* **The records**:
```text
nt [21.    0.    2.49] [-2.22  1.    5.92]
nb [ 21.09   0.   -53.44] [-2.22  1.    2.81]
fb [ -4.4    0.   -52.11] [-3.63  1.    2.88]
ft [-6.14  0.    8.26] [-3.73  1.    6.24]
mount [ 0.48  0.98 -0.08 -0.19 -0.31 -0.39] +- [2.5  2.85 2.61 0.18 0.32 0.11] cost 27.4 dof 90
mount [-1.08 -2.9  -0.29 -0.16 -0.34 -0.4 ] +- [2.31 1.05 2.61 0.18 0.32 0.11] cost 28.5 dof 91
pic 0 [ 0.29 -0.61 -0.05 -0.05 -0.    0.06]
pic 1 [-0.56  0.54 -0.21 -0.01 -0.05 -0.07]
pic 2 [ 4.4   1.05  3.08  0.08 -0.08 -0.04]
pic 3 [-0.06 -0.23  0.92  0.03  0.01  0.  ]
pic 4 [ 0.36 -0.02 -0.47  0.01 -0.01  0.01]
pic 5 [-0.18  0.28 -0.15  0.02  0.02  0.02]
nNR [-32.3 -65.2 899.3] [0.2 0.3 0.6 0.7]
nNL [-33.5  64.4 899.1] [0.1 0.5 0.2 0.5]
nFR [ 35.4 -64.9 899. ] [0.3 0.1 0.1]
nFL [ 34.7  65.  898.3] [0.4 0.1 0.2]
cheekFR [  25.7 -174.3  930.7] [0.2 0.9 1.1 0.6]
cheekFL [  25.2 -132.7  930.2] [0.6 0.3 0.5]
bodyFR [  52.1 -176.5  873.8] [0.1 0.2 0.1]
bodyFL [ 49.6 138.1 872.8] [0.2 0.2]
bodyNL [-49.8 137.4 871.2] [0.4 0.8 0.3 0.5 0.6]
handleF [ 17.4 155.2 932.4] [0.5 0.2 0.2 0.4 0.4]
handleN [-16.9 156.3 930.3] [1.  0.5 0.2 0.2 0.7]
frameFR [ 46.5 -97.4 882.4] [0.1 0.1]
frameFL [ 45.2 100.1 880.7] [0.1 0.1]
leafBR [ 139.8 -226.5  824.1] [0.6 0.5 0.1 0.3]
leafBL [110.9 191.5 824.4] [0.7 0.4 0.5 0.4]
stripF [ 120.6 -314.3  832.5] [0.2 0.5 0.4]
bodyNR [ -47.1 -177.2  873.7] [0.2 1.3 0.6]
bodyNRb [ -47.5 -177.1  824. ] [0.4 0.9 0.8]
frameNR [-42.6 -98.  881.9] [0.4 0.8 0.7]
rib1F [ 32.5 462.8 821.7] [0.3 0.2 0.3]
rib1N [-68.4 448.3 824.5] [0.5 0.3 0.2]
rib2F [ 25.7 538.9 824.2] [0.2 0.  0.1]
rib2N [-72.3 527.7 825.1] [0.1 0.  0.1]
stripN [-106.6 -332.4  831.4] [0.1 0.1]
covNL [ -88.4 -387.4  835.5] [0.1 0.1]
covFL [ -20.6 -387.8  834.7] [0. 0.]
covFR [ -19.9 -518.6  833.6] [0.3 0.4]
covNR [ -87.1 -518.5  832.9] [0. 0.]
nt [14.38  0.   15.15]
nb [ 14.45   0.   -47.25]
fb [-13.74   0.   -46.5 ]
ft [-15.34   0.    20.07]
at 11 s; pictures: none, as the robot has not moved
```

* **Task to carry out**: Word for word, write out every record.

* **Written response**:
```text
nt [21.    0.    2.49] [-2.22  1.    5.92]
nb [ 21.09   0.   -53.44] [-2.22  1.    2.81]
fb [ -4.4    0.   -52.11] [-3.63  1.    2.88]
ft [-6.14  0.    8.26] [-3.73  1.    6.24]
mount [ 0.48  0.98 -0.08 -0.19 -0.31 -0.39] +- [2.5  2.85 2.61 0.18 0.32 0.11] cost 27.4 dof 90
mount [-1.08 -2.9  -0.29 -0.16 -0.34 -0.4 ] +- [2.31 1.05 2.61 0.18 0.32 0.11] cost 28.5 dof 91
pic 0 [ 0.29 -0.61 -0.05 -0.05 -0.    0.06]
pic 1 [-0.56  0.54 -0.21 -0.01 -0.05 -0.07]
pic 2 [ 4.4   1.05  3.08  0.08 -0.08 -0.04]
pic 3 [-0.06 -0.23  0.92  0.03  0.01  0.  ]
pic 4 [ 0.36 -0.02 -0.47  0.01 -0.01  0.01]
pic 5 [-0.18  0.28 -0.15  0.02  0.02  0.02]
nNR [-32.3 -65.2 899.3] [0.2 0.3 0.6 0.7]
nNL [-33.5  64.4 899.1] [0.1 0.5 0.2 0.5]
nFR [ 35.4 -64.9 899. ] [0.3 0.1 0.1]
nFL [ 34.7  65.  898.3] [0.4 0.1 0.2]
cheekFR [  25.7 -174.3  930.7] [0.2 0.9 1.1 0.6]
cheekFL [  25.2 -132.7  930.2] [0.6 0.3 0.5]
bodyFR [  52.1 -176.5  873.8] [0.1 0.2 0.1]
bodyFL [ 49.6 138.1 872.8] [0.2 0.2]
bodyNL [-49.8 137.4 871.2] [0.4 0.8 0.3 0.5 0.6]
handleF [ 17.4 155.2 932.4] [0.5 0.2 0.2 0.4 0.4]
handleN [-16.9 156.3 930.3] [1.  0.5 0.2 0.2 0.7]
frameFR [ 46.5 -97.4 882.4] [0.1 0.1]
frameFL [ 45.2 100.1 880.7] [0.1 0.1]
leafBR [ 139.8 -226.5  824.1] [0.6 0.5 0.1 0.3]
leafBL [110.9 191.5 824.4] [0.7 0.4 0.5 0.4]
stripF [ 120.6 -314.3  832.5] [0.2 0.5 0.4]
bodyNR [ -47.1 -177.2  873.7] [0.2 1.3 0.6]
bodyNRb [ -47.5 -177.1  824. ] [0.4 0.9 0.8]
frameNR [-42.6 -98.  881.9] [0.4 0.8 0.7]
rib1F [ 32.5 462.8 821.7] [0.3 0.2 0.3]
rib1N [-68.4 448.3 824.5] [0.5 0.3 0.2]
rib2F [ 25.7 538.9 824.2] [0.2 0.  0.1]
rib2N [-72.3 527.7 825.1] [0.1 0.  0.1]
stripN [-106.6 -332.4  831.4] [0.1 0.1]
covNL [ -88.4 -387.4  835.5] [0.1 0.1]
covFL [ -20.6 -387.8  834.7] [0. 0.]
covFR [ -19.9 -518.6  833.6] [0.3 0.4]
covNR [ -87.1 -518.5  832.9] [0. 0.]
nt [14.38  0.   15.15]
nb [ 14.45   0.   -47.25]
fb [-13.74   0.   -46.5 ]
ft [-15.34   0.    20.07]
at 11 s; pictures: none, as the robot has not moved
```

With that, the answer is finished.